Domestic team information
- 1961–62 – 1964–65: Victoria

Career statistics
| Competition | First-class |
| Matches | 5 |
| Runs scored | 155 |
| Batting average | 17.22 |
| 100s/50s | 0/0 |
| Top score | 47 |
| Balls bowled | 1,120 |
| Wickets | 15 |
| Bowling average | 27.60 |
| 5 wickets in innings | 0 |
| 10 wickets in match | 0 |
| Best bowling | 4/28 |
| Catches/stumpings | 1/– |
- Source: CricketArchive, 20 December 2007

= Eddie Illingworth =

Australian cricketer (1938–2026)

Edward Philip Illingworth (27 November 1938 – 7 March 2026) was an Australian cricketer who played five first-class matches for Victoria between 1962 and 1964. A right-arm medium pace bowler, Illingworth was best remembered for being no-balled for throwing in a Sheffield Shield match against South Australia in November 1964 by umpires Col Egar and Jack Ryan. His selection for Victoria was made more controversial by the fact that he had been called at district level for throwing prior to his first-class debut. Away from first-class cricket, Illingworth had a successful career for Fitzroy in Victorian Premier Cricket, where he remains the eighth highest wicket-taker of all time, with 599. He was named the club champion three times, and later served for seven years as a board member of the Victorian Cricket Association.

== Early career ==
During his career in local cricket, Illingworth played for Fitzroy in Victorian Premier Cricket. He made his debut in the first-grade team in the 1957-58 season. He was to represent them for 20 years, playing a total of 233 matches.
In December 1959, Illingworth was selected for the Victoria Colts, a youth team, to play against the New South Wales Colts. Illingworth scored a pair and opened the bowling, taking 1/51 as New South Wales made 278 in their only innings of a drawn match.

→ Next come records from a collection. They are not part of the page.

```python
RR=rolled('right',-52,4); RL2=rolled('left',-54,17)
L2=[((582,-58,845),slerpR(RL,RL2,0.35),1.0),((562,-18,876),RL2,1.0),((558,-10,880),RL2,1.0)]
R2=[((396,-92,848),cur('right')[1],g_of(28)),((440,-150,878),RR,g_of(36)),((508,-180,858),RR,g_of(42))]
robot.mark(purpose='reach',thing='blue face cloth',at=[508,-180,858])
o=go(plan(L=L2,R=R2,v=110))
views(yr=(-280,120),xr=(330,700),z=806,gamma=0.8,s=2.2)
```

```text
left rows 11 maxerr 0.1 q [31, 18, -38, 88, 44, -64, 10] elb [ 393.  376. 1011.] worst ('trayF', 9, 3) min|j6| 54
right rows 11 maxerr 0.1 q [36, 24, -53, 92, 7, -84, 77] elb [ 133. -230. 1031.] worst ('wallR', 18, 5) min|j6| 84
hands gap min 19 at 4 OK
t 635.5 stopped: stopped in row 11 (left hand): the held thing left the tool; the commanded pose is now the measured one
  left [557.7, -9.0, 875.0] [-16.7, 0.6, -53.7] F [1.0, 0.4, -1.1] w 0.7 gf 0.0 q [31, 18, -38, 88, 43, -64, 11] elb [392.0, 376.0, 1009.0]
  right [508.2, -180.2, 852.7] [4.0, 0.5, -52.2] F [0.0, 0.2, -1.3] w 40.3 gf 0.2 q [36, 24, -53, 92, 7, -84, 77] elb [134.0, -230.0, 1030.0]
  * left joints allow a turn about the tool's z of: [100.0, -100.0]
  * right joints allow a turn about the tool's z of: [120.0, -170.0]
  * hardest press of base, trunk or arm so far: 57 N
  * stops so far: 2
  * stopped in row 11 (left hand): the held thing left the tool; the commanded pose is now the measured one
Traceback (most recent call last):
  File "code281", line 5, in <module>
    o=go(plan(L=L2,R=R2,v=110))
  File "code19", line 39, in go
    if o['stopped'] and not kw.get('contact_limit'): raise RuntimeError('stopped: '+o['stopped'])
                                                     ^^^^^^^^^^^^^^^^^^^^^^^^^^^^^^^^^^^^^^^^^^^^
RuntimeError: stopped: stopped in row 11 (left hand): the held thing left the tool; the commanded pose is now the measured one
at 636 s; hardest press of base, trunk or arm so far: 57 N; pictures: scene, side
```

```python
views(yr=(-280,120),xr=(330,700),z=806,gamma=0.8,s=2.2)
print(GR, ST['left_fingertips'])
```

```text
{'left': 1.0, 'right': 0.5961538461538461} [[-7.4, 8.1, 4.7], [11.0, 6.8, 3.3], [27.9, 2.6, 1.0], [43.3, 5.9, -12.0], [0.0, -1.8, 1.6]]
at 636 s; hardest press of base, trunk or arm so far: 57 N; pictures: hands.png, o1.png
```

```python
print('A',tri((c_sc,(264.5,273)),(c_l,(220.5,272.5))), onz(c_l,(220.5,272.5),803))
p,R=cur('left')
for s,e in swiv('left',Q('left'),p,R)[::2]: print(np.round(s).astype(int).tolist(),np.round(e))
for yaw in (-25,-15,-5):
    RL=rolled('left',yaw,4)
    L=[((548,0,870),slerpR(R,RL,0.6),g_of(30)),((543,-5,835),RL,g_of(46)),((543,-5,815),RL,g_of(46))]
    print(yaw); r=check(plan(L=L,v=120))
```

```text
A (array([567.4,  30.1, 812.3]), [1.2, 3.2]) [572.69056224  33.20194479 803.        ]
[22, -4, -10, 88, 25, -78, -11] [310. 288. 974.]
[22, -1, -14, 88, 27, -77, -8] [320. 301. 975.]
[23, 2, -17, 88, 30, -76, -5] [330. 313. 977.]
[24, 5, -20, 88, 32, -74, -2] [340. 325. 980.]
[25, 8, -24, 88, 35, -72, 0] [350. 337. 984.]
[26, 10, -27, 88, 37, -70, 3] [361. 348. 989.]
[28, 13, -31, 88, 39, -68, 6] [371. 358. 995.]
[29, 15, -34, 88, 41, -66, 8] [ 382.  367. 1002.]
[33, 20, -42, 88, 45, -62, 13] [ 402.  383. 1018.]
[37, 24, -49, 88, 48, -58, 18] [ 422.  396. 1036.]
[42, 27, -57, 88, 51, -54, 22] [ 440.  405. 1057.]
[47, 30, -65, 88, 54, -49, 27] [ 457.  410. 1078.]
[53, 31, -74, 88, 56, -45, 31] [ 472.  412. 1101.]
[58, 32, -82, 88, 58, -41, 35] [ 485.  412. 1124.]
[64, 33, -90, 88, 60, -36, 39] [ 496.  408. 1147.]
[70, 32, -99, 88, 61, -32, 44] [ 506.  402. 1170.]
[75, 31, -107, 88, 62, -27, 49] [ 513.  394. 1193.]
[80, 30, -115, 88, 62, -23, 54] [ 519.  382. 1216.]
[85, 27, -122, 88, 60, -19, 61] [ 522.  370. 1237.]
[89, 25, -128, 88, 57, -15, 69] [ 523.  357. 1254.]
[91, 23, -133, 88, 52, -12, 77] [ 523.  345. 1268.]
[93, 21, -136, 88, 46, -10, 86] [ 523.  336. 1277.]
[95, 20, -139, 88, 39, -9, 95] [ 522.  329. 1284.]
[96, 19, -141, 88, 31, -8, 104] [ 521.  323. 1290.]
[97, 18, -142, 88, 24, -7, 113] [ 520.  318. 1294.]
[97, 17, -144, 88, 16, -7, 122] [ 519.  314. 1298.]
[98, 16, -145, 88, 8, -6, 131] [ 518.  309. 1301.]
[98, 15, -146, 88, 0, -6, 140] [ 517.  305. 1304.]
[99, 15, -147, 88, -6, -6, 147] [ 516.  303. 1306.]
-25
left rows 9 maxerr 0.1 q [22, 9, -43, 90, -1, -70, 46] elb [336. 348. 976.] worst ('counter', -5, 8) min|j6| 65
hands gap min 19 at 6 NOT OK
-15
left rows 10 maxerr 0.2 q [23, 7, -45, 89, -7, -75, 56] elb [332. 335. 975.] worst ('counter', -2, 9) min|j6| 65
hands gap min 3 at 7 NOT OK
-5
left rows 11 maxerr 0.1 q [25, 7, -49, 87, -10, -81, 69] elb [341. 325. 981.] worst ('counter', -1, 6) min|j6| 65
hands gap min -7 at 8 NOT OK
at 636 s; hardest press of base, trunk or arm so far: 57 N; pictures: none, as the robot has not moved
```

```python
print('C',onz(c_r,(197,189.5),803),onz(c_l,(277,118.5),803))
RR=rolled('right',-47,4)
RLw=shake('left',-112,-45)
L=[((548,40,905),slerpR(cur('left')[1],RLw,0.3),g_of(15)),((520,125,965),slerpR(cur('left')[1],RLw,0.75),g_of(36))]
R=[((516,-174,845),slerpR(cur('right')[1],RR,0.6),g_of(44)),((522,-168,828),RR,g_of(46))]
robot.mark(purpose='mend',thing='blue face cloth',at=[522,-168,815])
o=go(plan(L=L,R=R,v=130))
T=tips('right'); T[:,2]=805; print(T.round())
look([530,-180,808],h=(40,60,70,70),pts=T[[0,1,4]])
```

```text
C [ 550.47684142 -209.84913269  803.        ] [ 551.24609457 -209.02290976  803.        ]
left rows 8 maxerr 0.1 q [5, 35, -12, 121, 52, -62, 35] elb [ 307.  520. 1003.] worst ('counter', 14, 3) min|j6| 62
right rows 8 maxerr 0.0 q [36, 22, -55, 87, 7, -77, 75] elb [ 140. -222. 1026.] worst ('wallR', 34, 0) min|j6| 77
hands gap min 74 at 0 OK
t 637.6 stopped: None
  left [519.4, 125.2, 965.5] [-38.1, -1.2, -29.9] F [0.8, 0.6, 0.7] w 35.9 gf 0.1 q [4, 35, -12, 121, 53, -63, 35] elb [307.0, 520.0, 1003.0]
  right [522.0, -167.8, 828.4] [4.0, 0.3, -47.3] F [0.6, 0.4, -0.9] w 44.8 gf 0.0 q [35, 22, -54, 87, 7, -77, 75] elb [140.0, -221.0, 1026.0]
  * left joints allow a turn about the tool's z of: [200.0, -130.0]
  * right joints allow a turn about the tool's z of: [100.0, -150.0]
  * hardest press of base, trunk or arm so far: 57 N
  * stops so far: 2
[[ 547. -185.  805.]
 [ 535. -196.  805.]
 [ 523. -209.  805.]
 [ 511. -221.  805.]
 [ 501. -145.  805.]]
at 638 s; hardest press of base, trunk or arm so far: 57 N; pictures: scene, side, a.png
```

Two years later, in November 1961, Illingworth was selected for Jack Potter's XI in an invitational one-day single innings match against Bill Lawry's XI at Junction Oval. Both sides featured current Test players, including Lawry, Ian Meckiff and Lindsay Kline. Illingworth made 17 as Potter's men were bowled out for 125, before bowling nine wicketless overs for 34 runs as Lawry's side made 9/279, having reached the target with eight wickets intact.

== First-class debut ==
Illingworth was selected to make his first-class début for Victoria against Tasmania at Kardinia Park in Geelong in February 1962. His selection had generated controversy since he had twice been no-balled for throwing by two different umpires in Melbourne district cricket in the two seasons prior to his selection. One of the occasions in district cricket, he had been no-balled three times in one over. At the time, Tasmania were not in the Sheffield Shield competition, so it was a one-off match.

Victoria won the toss and elected to bat. Illingworth came to the crease at 7/109 and scored 22 before being dismissed at 8/154 his team were bowled out for 214. He then took 3/43, all of his victims being top seven batsmen, as the hosts bowled Tasmania out for 119 to take a 95-run lead. He then made four as Victoria made 8/286 declared, leaving Tasmania with a target of 392. Illingworth took his career best figures of 4/28, removing Tasmania's first four batsmen, as his team took a 190-run win.

Despite this performance, Illingworth was overlooked for further state selection for over two years. Returning to play for Fitzroy in district cricket, he took 63 wickets at 13.76 in the 1963-64 season, making him the leading wicket-taker for the season across the entire competition. He finally returned to the state team in late 1964, during the 1964-65 season. In a trial match at the start of the season against Sunraysia Cricket Association in the regional town of Mildura, Illingworth opened the bowling and took 1/15 from eight overs as Victoria took a 117-run win in the one-day match.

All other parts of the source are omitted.